Четвертый Иван Воробьев пришел в литературное объединение позднее остальных, уже в конце
Жизнь развела их в географическом пространстве только двое
Они защитили кандидатские и докторские в областях, крайне далеких от литературных. Но поэтическое братство, незабываемые заседания «сред» та высокая школа словесности и «ответственности за слово сотворенное» сделали «физиков» «лириками» на всю жизнь.

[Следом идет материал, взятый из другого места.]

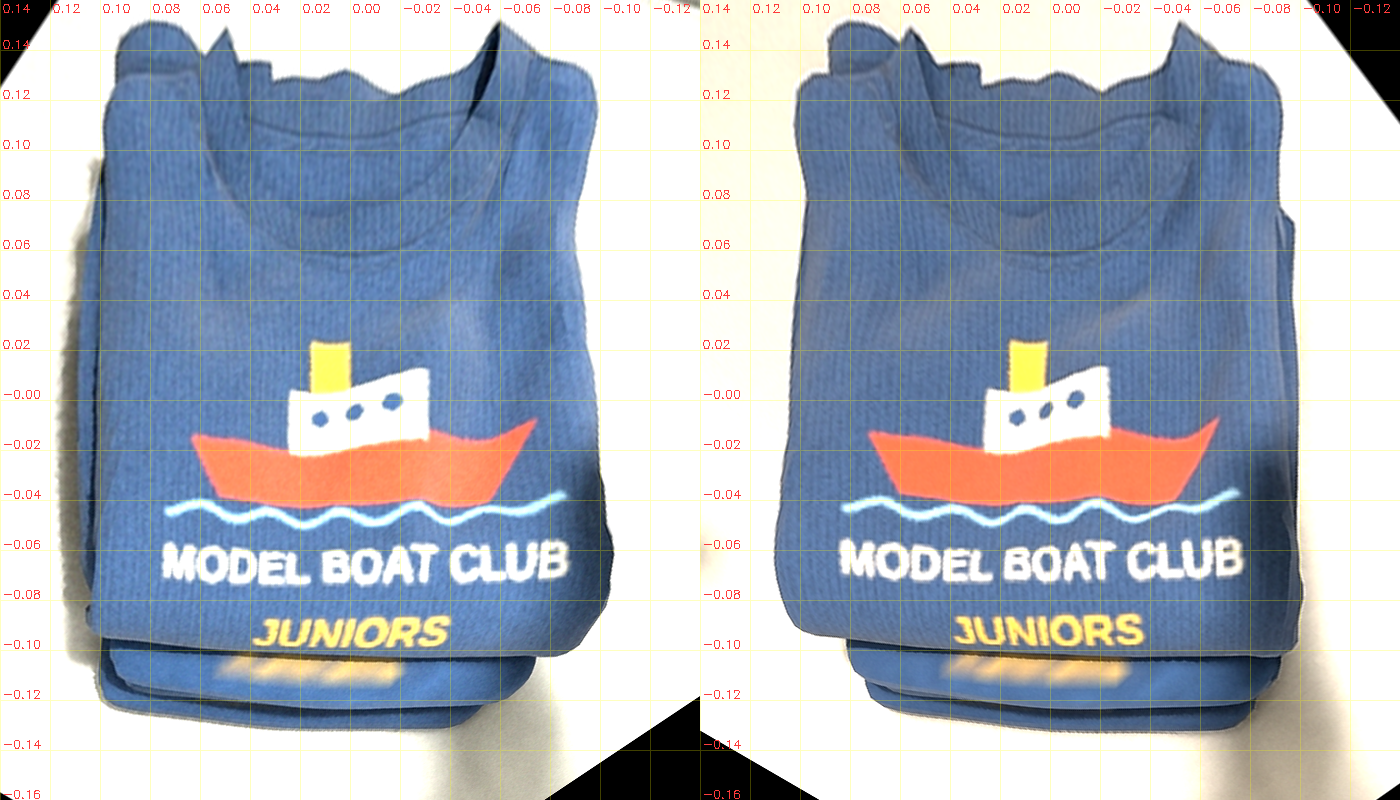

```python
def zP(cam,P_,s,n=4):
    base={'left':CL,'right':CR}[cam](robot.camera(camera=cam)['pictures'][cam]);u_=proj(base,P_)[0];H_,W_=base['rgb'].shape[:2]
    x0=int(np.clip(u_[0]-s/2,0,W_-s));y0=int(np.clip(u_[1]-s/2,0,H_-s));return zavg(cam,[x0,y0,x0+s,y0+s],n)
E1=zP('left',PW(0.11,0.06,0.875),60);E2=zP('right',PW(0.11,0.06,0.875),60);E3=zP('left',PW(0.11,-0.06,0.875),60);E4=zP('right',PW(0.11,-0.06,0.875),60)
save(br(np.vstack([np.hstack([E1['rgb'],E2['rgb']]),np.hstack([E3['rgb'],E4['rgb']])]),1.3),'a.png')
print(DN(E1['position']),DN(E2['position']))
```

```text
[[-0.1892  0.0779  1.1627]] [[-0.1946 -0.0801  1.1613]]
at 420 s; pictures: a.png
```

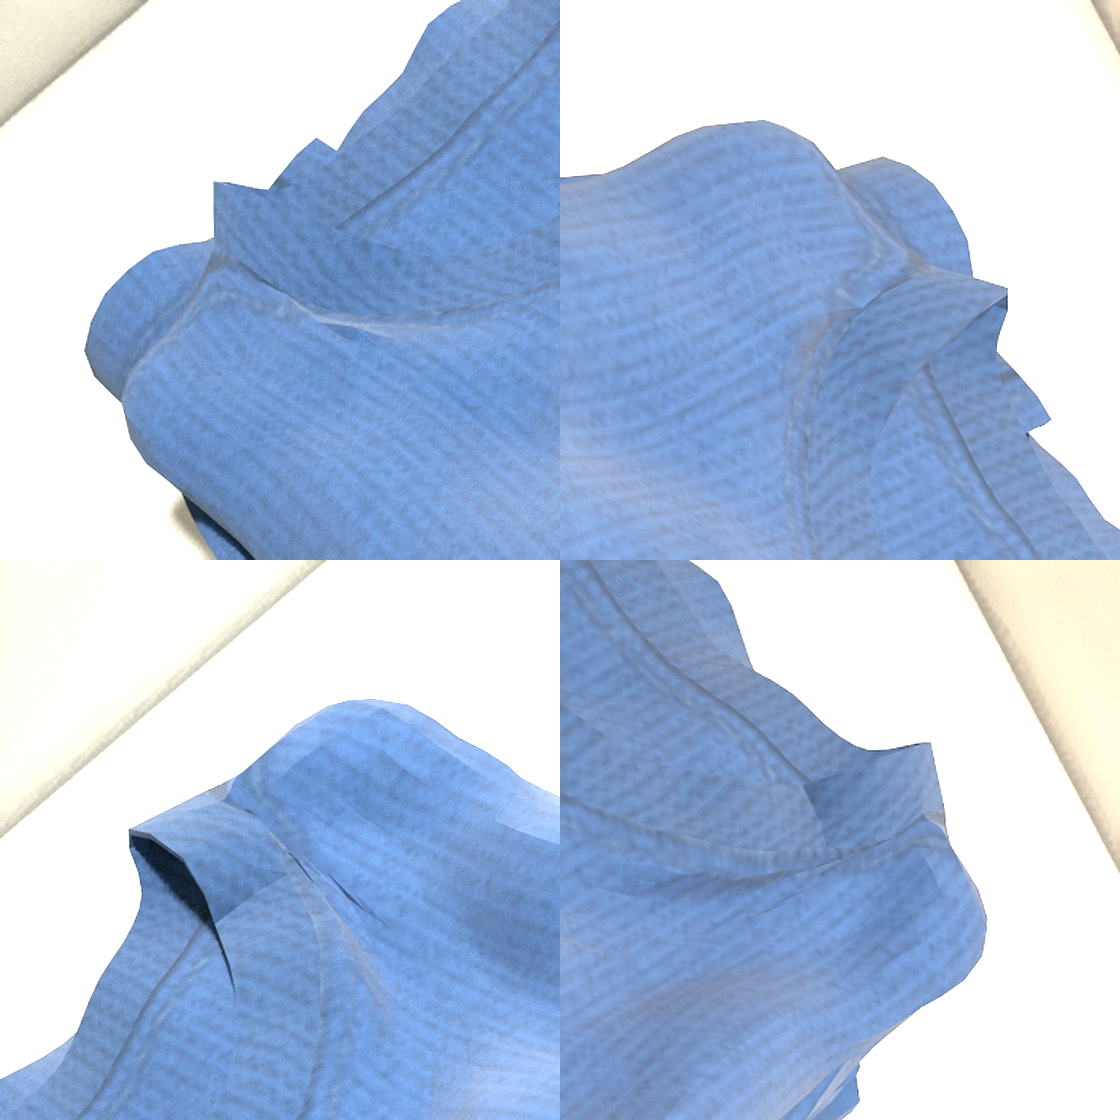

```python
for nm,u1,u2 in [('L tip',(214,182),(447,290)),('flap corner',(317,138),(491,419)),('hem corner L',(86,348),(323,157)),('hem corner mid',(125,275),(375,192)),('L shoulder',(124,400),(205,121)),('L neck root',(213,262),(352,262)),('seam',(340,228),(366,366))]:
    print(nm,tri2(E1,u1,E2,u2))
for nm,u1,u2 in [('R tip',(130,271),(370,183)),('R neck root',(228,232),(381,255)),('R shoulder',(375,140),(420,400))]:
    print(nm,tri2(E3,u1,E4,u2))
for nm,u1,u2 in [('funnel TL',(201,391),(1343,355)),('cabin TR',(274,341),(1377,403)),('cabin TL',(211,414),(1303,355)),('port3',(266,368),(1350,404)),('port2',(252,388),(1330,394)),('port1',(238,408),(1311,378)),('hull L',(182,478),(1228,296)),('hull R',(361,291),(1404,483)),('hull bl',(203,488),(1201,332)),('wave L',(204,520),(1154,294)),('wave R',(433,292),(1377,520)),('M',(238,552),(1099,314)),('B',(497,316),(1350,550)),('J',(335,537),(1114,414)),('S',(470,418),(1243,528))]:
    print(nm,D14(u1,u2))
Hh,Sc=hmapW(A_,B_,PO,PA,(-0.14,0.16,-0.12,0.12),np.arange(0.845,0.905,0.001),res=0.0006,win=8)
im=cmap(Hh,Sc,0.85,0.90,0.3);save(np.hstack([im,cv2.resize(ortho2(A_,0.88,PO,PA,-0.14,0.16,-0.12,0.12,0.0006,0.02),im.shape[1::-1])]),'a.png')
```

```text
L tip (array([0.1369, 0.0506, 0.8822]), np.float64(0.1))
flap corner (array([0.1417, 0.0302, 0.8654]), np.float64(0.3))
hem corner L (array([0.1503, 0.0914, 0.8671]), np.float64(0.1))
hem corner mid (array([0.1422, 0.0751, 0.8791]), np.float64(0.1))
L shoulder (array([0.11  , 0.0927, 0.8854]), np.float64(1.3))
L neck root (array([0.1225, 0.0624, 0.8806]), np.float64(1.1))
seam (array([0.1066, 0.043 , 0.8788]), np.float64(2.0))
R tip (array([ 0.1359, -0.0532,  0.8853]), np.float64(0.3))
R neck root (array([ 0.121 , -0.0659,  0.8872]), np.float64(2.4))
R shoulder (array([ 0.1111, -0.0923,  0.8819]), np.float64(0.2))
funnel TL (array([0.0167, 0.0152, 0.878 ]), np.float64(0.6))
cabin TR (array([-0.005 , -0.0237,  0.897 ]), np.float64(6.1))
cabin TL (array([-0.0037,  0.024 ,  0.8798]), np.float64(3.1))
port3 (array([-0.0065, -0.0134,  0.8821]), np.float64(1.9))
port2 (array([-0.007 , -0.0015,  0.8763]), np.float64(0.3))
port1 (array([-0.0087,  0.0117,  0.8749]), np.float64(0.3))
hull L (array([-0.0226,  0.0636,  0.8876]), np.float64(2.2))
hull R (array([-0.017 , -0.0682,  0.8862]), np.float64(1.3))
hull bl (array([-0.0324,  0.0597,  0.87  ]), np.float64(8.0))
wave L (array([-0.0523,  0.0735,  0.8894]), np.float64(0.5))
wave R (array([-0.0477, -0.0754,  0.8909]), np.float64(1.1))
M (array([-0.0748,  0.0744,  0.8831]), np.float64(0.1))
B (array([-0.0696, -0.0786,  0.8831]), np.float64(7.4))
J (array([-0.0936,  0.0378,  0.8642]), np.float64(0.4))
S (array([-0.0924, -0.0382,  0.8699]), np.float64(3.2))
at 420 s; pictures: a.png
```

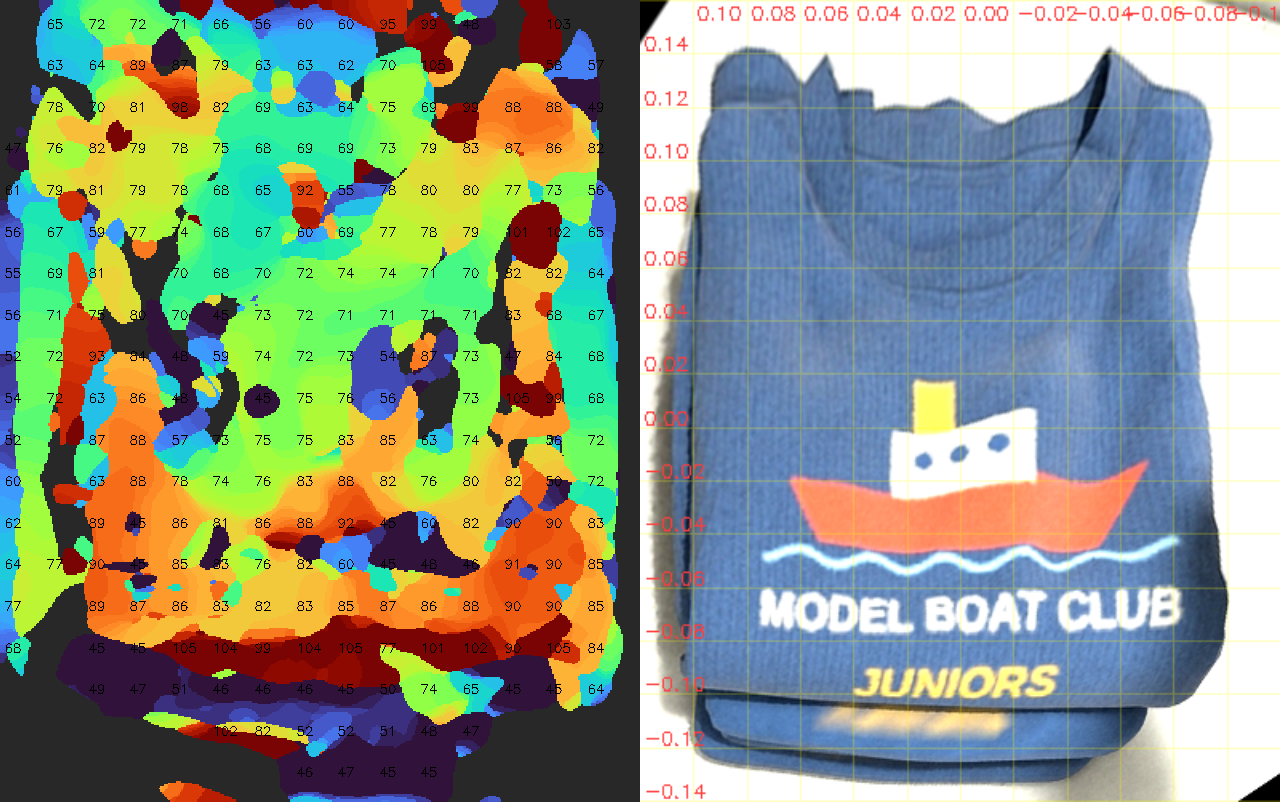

Говорить об уровне этой поэзии вряд ли уместно. Сам факт публикации в авторитетных изданиях и выход книг в престижных издательствах есть своего рода признание и оценка. «За то, что жизнь нам удалась » начнет одно из своих стихов Геннадий Прашкевич. Жизнь действительно удалась. Они состоялись. В том числе и как поэты
Владимир Бойков
(из цикла «Нюансы обнаженной натуры»)
ДУХОВ ДЕНЬ
В одиночестве мне
то и мнится:
ночь вовне,
темница.
Соловей раскатился со щелком -
С треском ночь расползается шёлком,
и незримая страсть изо тьмы
ароматами дерзких черёмух
(вопреки, а не ветром влекомых)
продирается в душу тюрьмы.
Соловья не словил меломан! -
веток пахнущих не наломал,
что и вовсе не примешь за промах
поутру в белых клубах черемух
пестро-желтых
напряженный гудит ореол.
Я спущусь за бутылью в подвал
И на свет погляжу сквозь бокал.
Иван Воробьев
(из цикла «Однокрылый ангел»)
Тот же лес,
Да кустарник не тот.
Тот же лес,
Да меняются травы.
Да и ветер
Не слева, а справа.
Оттого и смятенье растет,
И такие провалы у эха.
Не за этим ушли побродить,
Что нам память свою бередить?
Возвращаться?
Не ждут и не к спеху.
Тот же лес,
Ту же самую ветку,
Как тогда,
Как и в тысячный раз,
Отвести от губ и от глаз
Отогнуть ту же ржавую сетку -
На пустующий пляж перелаз.
Владимир Захаров
(из цикла «Птичьей четой»)
Хромоножка стоит
у дороги
Со своею дерюжной
сумой.
Поднимайся
на быстрые ноги,
Нам пора
возвращаться домой.
Побежим, полетим над полями,
Вдоль берез, вдоль исплаканных лиц,
Вот и славно, что сделалось с нами
Наконец превращение в птиц.
Что для нас, помертвевших в мытарствах
На окраинах взглядов и слов,
Будет дом в этих утренних царствах
Свиста, карканья, мокрых кустов.
И что в нем самым праведным правом
Воплотятся любые мечты,
Что за дело деревьям и травам
До кочующей птичьей четы!
Еще серые хлопья тумана
Поутру нам с тобою друзья,
Так, глядишь, и закроется рана
И твоя, и моя, и моя
Геннадий Прашкевич
(из цикла «Заметки на полях»)
С. Гольдину
Печаль полей.
Высокие
слова.
Три дерева.
Неясная
тревога.
Далекий
отклик.
Пыльная
дорога.
Осенняя
кипящая трава.
Пустынные пустые острова.
Неясный свет неясного пролога.
На отмелях крутые валуны.
Три водопада падают с обрыва.
Вода наката холодно игрива.
Не боль, а ощущение вины.
Рассветный пляж.
Обрывки тишины.
И отмелей оранжевая грива.
За годом год. Даровано весло.
Но кем? Когда? Лежат сугробы
снега.
След мамонта. А там и человека.
А там уже и Слово, и Число.
Откуда и куда меня несло?
Мой возраст превышает
возраст века.
И все-таки,
перелистав, представ
перед Порогом,
отдав свое сомненьям и тревогам,
я с горечью вдруг вижу жизнь моя,
как и тогда, в начале бытия,
спор с Дьяволом, а не беседа с Богом.